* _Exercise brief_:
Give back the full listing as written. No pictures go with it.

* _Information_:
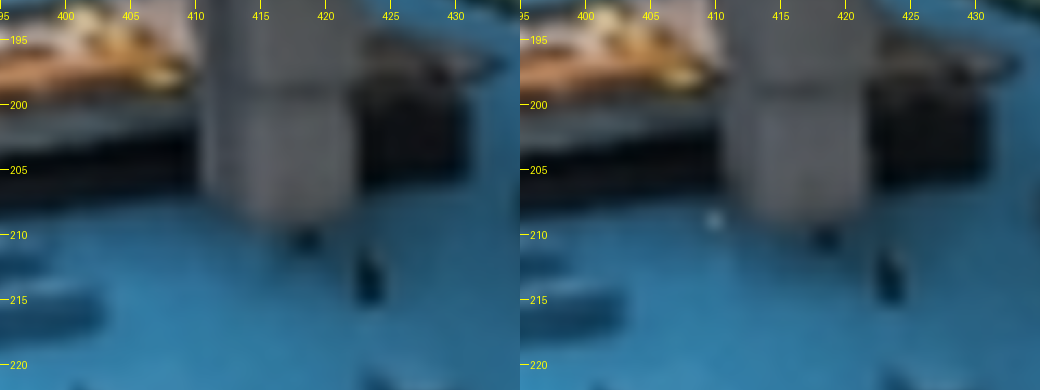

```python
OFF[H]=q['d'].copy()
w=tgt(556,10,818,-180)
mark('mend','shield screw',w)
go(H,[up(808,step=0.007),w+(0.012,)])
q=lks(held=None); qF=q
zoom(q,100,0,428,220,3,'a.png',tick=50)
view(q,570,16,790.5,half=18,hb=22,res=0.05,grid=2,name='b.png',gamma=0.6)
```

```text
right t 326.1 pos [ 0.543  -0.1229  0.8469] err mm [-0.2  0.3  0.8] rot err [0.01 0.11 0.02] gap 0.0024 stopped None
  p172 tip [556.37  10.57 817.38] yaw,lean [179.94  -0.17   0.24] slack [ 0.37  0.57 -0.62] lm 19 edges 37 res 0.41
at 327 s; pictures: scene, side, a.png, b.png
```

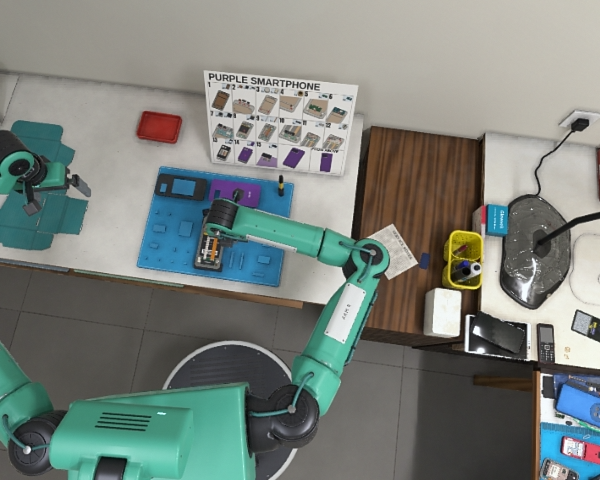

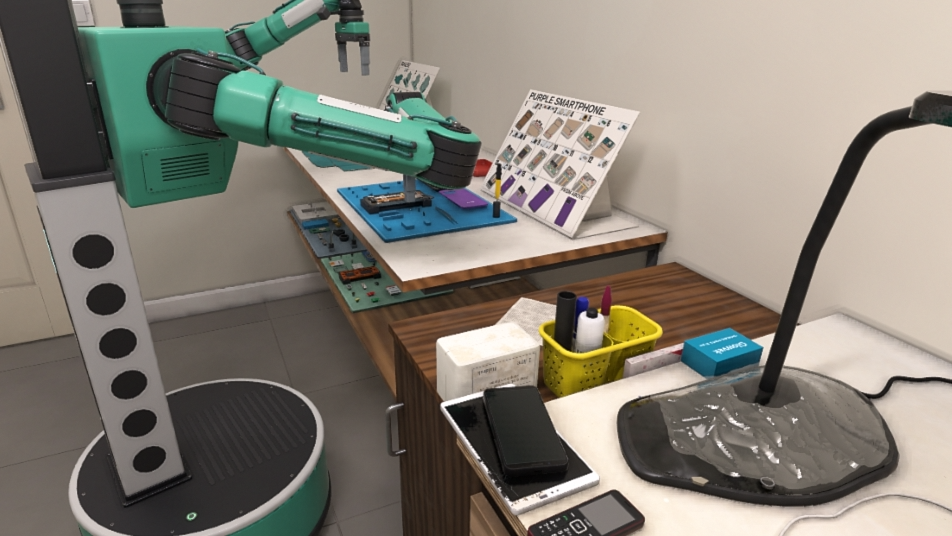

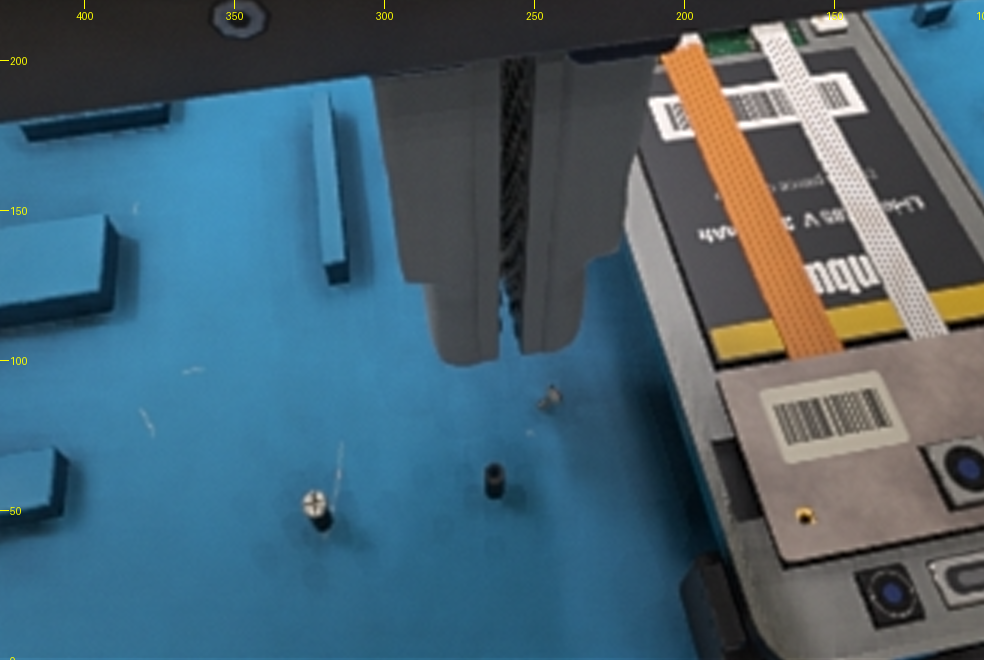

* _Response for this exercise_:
```python
OFF[H]=q['d'].copy()
w=tgt(556,10,818,-180)
mark('mend','shield screw',w)
go(H,[up(808,step=0.007),w+(0.012,)])
q=lks(held=None); qF=q
zoom(q,100,0,428,220,3,'a.png',tick=50)
view(q,570,16,790.5,half=18,hb=22,res=0.05,grid=2,name='b.png',gamma=0.6)
```

```text
right t 326.1 pos [ 0.543  -0.1229  0.8469] err mm [-0.2  0.3  0.8] rot err [0.01 0.11 0.02] gap 0.0024 stopped None
  p172 tip [556.37  10.57 817.38] yaw,lean [179.94  -0.17   0.24] slack [ 0.37  0.57 -0.62] lm 19 edges 37 res 0.41
at 327 s; pictures: scene, side, a.png, b.png
```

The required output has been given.